Over the past couple of weeks I've really started to dig into ASP.NET 2.0 (fianlly). Prior to this, I had skimmed through articles and books on ASP.NET 2.0, but hadn't spend more than an hour actually playing with Visual Studio 2005 or picking through the ASP.NET 2.0 classes with Reflector. In any event, the more I use 2.0 the more I appreciate its improvements over 1.x. The main improvements, IMO, are not the new classes/Web controls/ASP.NET 2.0 features themselves - virtually all of these could be done in ASP.NET 1.x with sufficient elbow grease. What's really got me excited is Visual Studio 2005. VS 2005 is what I've always wanted VS.NET to be:
- I have IntelliSense in Web.config, in the <script> blocks in an ASP.NET Web page, and even the page-level directives (i.e., <%@ Page ... %>)
- I don't need to have IIS on my machine to create and debug an ASP.NET Web application. There's no virtual directories being created when I create a new ASP.NET Web site through VS 2005; there's not a plethora of files that I didn't ask to be created.

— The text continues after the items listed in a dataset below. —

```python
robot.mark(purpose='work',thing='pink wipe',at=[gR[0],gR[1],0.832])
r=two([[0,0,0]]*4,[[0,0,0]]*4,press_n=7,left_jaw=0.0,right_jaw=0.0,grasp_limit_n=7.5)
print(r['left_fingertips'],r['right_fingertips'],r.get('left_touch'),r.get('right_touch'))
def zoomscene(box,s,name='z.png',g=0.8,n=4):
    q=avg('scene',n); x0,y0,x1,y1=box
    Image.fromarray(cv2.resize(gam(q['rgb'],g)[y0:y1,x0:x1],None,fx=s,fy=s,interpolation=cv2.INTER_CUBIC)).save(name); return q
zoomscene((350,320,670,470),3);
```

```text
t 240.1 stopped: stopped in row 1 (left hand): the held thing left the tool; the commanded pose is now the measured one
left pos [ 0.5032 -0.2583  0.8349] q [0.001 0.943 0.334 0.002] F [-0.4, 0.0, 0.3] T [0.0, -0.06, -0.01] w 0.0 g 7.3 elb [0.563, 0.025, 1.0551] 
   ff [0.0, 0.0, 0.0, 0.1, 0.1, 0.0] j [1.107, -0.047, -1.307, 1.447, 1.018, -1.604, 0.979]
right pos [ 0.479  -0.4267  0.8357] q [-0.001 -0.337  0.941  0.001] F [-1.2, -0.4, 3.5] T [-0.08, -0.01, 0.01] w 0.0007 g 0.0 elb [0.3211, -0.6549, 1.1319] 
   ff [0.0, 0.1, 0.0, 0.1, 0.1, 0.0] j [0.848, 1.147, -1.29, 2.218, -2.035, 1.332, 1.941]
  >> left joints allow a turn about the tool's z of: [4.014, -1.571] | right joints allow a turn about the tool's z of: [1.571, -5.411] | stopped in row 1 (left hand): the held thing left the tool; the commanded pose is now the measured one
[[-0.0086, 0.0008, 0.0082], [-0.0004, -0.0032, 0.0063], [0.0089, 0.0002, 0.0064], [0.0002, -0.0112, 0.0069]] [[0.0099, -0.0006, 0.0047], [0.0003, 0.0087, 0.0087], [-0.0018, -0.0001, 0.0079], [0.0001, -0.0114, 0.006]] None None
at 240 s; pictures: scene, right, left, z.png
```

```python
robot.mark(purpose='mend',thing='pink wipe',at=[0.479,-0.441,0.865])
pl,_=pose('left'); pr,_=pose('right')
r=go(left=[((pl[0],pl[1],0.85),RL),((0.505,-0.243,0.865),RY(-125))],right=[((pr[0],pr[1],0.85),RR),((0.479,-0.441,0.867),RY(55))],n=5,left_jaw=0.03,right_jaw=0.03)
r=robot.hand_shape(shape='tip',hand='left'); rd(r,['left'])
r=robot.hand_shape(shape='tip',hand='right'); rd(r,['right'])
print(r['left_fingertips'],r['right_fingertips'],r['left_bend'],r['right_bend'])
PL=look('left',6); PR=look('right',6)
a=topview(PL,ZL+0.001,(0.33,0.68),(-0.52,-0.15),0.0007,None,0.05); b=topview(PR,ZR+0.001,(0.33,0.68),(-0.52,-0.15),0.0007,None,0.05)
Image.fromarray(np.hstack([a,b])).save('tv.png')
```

- Switching between HTML view and Design view doesn't rearrange my markup. Also, through the HTML view I can click on an HTML element and have its properties loaded in the Properties pane.
- MasterPages/User Controls have rich design-time support, something that was sorely lacking in VS.NET. (Although one hiccup I found in Beta 1 is that MasterPages with CSS positioning don't necessarily provide a good WYSIWYG experience in the Designer. For example, a two-column CSS layout using the tecnique discussed here renders as expected in the browser, but in the Designer it lays out the left column above the right column, not side-by-side.)
Of course my experience with VS 2005 thus far has been with just small pages. I've yet to really put it through the test, so there may be some glaring issues with large pages. I should eventually find out, though, I have a couple of clients who (for some reason) are insistent on having large data entry pages with, at times, literally dozens of form fields on a single page... perhaps once they move to ASP.NET 2.0, though, they'll be excited about using the new wizard functionality.
Speaking of ASP.NET 2.0, you could probably guess that's what I've been working on as of late by a quick examination of the latest 4Guys articles. Last week's article was A Sneak Peak at Working with Data in ASP.NET 2.0 and today's article is A Sneak Peak at MasterPages in ASP.NET 2.0. (These are another two exciting features in 2.0, albeit they are possible in 1.x. The DataSource controls discussed in the first article really speed up creating data-driven Web pages, while MasterPages (and their rich support in VS 2005) allow for easily defining a site-wide design template that can be applied to all pages and easily altered/changed on a whim.)